If it seems as if too much is being made of a failed charge in a regular tour event, consider that for McIlroy, Bay Hill was really about the upcoming Masters. The firm-and-fast conditions were Augusta-like, the kind that in the past have exposed McIlroy’s relative weakness with precise distance control, consistent touch around the greens, and nerve around the hole. For all his skill with the driver, he admitted in 2012 that “if Augusta is fiery, winning there would get me closer to being a complete player, because I don’t think I’m there yet.” And though he’s finished in the top 10 in the last three Masters, he still isn’t.

World-class competitive golf remains primarily a game of avoiding mistakes. And McIlroy, compared to two players he approaches in talent—Jack Nicklaus and Tiger Woods—makes too many of them.

As everyone knows, and McIlroy tries to put out of his mind this time of year, he only needs a Masters to complete the career Grand Slam. In my opinion, if he got it, it would free him to jump another level and, indeed, become the dominant player of his era.

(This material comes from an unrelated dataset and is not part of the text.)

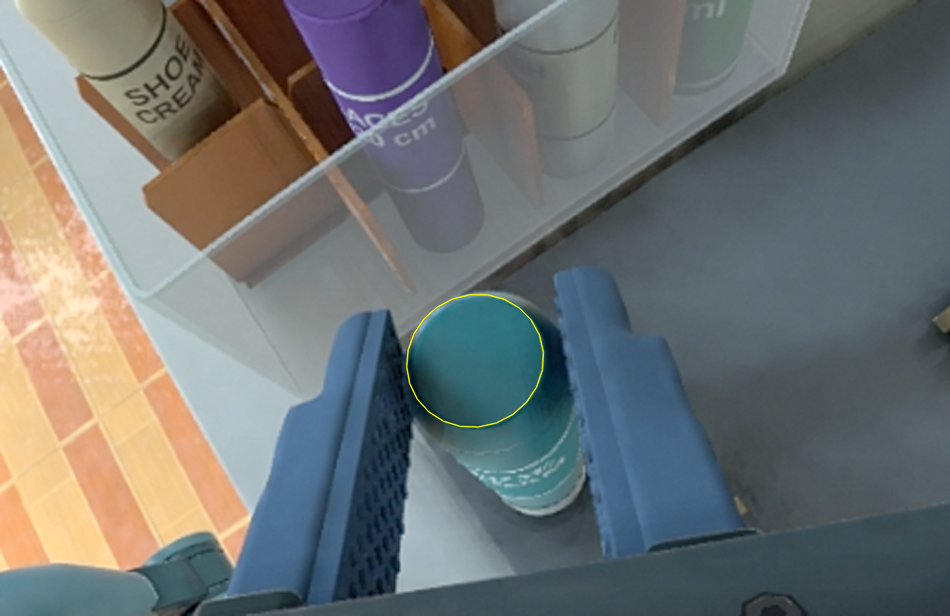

My guess is he feels similarly, which makes trying to finally get a green jacket that much harder. In his pre-tournament press conference at Bay Hill, he said, “like the people around me must hate me the week before Augusta, because I turn into someone that I don’t even like. So it’s a tough one. But look, it’s the biggest tournament of the year for me, for obvious reasons.”

Although winning at this week’s WGC-Dell Match Play would do him the most good, how McIlroy plays at Augusta this year might depend on how well he processes his finish at Bay Hill. My guess is he’ll be even more constructively critical of himself than this column was.